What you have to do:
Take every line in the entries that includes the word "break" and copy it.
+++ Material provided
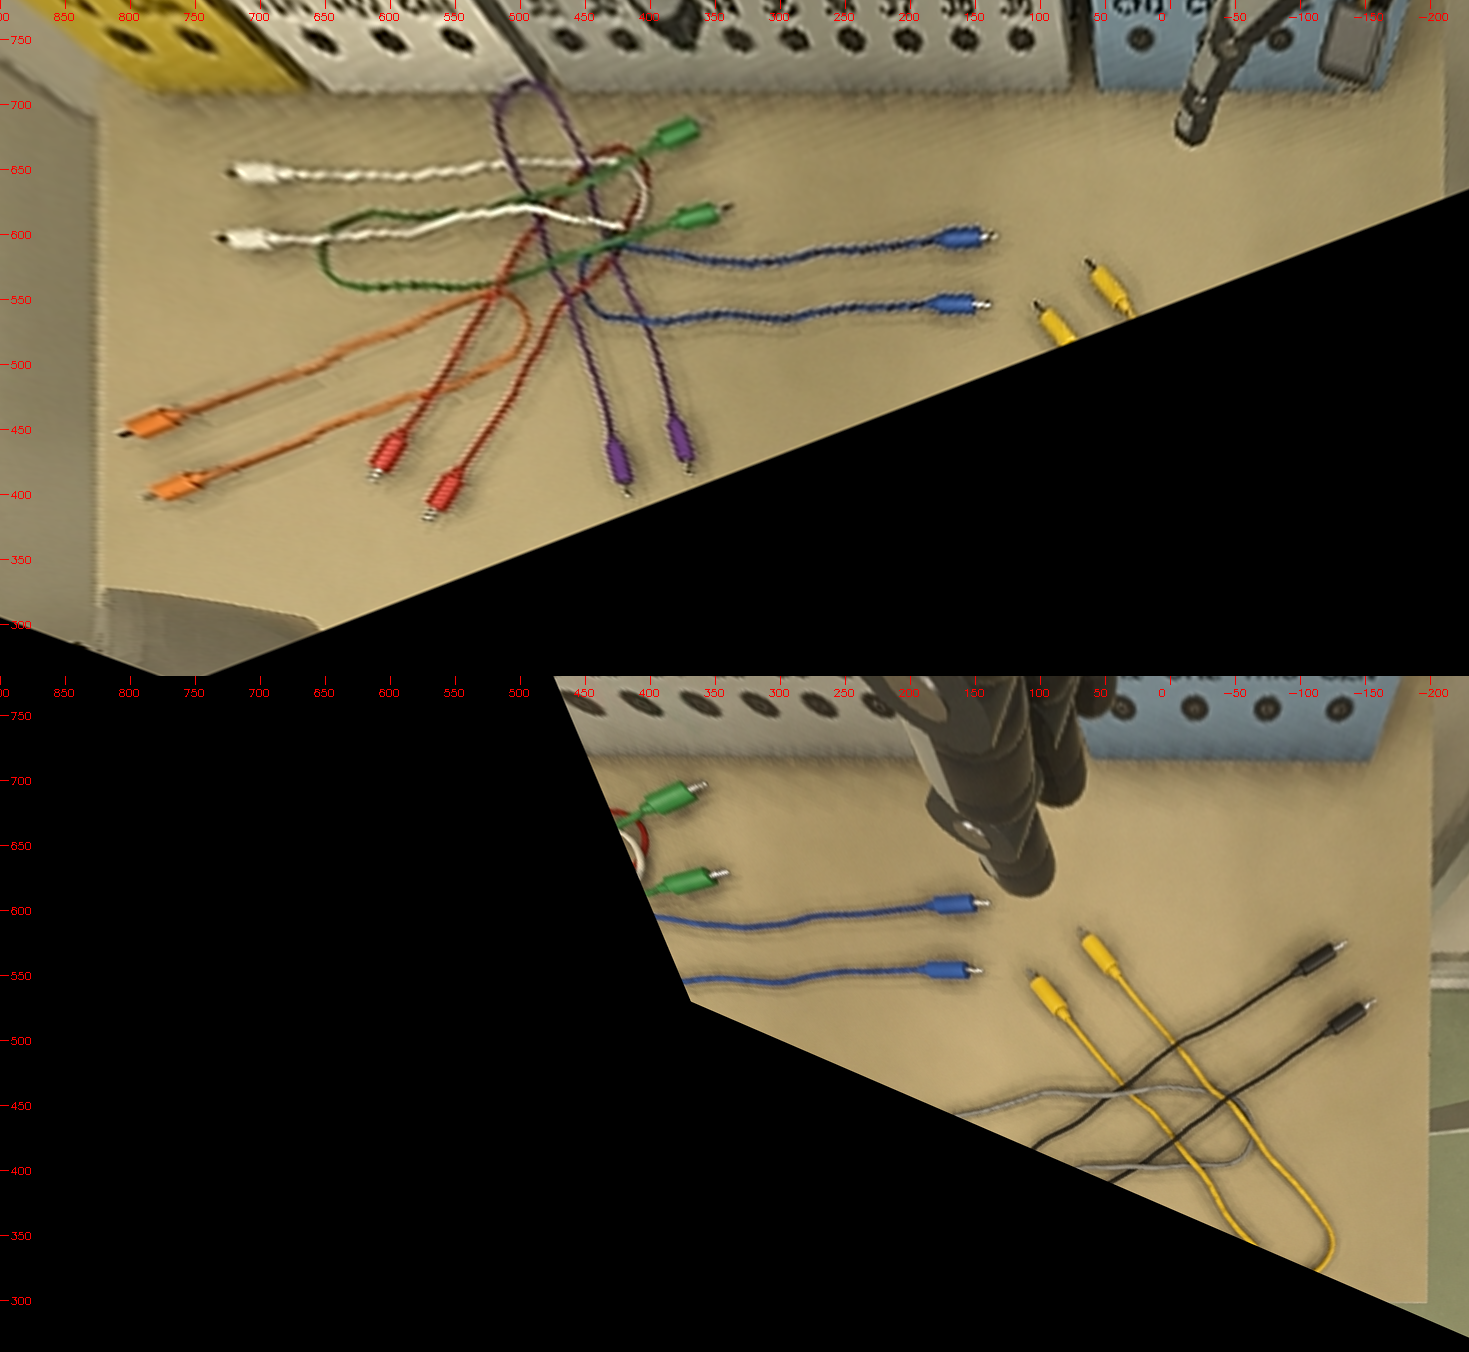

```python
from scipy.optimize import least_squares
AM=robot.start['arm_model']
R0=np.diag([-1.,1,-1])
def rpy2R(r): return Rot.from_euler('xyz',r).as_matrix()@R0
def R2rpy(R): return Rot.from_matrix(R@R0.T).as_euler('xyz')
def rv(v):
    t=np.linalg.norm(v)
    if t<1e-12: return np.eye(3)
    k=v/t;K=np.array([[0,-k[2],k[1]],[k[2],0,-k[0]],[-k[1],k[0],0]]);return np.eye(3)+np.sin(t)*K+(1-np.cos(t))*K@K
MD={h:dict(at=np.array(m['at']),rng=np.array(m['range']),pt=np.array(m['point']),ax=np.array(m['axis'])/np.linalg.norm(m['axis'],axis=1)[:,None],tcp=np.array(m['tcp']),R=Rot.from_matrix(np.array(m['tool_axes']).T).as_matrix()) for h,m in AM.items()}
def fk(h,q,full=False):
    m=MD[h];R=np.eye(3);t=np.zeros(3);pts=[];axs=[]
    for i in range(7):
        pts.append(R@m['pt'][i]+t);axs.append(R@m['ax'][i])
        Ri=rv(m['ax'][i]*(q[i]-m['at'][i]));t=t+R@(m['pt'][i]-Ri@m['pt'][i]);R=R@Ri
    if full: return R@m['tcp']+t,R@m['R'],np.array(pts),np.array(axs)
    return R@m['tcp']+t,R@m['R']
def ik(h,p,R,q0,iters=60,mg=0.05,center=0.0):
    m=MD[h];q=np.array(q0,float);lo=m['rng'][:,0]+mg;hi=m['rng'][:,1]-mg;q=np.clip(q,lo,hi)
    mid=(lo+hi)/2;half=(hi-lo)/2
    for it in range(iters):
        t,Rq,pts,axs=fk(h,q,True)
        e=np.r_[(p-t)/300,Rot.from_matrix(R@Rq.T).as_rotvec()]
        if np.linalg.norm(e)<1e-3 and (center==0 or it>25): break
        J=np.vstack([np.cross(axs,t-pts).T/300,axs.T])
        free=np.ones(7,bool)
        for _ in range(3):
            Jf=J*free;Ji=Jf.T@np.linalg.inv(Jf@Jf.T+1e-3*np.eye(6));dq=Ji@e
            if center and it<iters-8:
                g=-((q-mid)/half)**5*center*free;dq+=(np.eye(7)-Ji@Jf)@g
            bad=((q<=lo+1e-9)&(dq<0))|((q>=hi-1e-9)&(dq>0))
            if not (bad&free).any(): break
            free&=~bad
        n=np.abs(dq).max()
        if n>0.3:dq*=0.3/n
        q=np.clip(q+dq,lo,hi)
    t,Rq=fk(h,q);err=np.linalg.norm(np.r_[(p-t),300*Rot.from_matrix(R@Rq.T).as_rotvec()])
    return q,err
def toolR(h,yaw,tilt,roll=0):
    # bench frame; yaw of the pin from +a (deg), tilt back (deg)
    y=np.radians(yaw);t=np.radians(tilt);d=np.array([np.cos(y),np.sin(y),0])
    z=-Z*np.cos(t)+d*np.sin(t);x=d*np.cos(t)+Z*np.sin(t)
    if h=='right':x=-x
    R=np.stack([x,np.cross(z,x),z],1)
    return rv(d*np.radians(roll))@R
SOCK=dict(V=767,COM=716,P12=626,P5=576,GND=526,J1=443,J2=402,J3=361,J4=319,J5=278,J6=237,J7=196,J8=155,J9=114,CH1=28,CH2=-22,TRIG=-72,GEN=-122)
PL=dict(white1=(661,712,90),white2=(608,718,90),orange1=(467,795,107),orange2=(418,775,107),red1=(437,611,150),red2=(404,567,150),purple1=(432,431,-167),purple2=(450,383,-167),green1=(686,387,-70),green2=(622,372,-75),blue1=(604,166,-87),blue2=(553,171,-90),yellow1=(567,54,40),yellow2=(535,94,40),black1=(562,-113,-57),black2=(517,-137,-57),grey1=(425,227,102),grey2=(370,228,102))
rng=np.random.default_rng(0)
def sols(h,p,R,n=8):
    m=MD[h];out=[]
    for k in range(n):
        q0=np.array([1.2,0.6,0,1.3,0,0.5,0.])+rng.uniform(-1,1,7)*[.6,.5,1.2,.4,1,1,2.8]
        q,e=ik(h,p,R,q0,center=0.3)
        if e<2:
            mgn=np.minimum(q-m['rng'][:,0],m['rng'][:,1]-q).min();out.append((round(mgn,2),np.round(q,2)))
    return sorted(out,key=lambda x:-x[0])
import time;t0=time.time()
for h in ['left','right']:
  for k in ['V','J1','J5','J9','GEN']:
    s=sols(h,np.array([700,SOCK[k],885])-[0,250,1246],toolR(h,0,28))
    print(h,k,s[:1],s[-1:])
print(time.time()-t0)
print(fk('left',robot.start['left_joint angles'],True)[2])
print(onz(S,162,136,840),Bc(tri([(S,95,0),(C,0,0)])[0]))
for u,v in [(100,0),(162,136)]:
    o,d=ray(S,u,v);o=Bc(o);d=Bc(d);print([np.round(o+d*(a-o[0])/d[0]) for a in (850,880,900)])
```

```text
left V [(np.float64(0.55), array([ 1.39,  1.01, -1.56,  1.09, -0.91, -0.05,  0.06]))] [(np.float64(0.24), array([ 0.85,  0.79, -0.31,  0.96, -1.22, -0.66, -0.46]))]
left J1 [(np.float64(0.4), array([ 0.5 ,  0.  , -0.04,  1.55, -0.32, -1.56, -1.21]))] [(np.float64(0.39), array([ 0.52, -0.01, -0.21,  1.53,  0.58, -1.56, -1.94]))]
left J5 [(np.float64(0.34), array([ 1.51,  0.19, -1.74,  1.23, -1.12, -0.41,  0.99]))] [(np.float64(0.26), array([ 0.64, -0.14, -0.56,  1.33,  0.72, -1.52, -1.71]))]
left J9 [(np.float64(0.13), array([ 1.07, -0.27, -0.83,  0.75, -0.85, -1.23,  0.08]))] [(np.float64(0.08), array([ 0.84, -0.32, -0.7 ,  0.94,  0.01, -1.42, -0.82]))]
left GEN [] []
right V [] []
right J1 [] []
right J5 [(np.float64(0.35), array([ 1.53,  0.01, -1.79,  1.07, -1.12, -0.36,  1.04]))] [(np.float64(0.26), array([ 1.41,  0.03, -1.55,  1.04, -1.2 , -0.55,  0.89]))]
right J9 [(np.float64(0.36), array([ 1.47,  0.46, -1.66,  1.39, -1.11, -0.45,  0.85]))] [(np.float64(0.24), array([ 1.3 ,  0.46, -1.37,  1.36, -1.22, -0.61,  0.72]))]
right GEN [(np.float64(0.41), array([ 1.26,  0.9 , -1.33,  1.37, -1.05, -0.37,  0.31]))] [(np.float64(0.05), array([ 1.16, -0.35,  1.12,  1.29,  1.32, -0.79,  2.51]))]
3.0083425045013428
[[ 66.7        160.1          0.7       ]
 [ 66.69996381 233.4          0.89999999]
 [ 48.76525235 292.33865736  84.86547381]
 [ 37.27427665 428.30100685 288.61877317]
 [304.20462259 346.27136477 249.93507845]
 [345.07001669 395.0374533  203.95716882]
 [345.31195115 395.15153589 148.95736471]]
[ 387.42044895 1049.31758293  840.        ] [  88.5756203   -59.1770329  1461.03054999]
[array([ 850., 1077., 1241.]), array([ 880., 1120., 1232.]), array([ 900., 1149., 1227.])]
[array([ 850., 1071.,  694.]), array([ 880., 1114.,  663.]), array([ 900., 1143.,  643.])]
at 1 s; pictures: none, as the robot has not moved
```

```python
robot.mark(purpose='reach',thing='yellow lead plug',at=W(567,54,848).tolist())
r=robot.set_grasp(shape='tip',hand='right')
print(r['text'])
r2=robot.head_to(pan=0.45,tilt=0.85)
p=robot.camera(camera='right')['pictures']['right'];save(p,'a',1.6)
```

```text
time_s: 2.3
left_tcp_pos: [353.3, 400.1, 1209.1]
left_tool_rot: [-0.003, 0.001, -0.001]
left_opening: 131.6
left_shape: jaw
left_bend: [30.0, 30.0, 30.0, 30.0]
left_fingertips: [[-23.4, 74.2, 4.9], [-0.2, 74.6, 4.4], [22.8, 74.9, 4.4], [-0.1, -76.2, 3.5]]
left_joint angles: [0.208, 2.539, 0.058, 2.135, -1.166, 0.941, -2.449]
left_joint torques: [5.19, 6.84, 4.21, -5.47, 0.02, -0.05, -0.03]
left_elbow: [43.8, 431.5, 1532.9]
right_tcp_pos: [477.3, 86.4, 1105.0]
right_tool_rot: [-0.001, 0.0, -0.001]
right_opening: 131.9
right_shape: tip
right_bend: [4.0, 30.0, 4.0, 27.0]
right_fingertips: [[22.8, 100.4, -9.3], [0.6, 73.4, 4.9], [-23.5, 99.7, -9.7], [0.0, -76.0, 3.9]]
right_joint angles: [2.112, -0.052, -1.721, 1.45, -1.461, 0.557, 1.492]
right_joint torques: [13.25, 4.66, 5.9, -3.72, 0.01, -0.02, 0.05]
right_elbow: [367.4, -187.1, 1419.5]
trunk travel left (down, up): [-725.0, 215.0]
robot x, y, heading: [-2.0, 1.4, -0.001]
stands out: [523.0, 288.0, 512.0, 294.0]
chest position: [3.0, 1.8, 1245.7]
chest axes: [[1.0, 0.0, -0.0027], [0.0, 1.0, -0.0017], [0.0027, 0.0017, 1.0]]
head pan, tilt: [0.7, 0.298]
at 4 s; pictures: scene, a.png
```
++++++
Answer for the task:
        if np.linalg.norm(e)<1e-3 and (center==0 or it>25): break
            if not (bad&free).any(): break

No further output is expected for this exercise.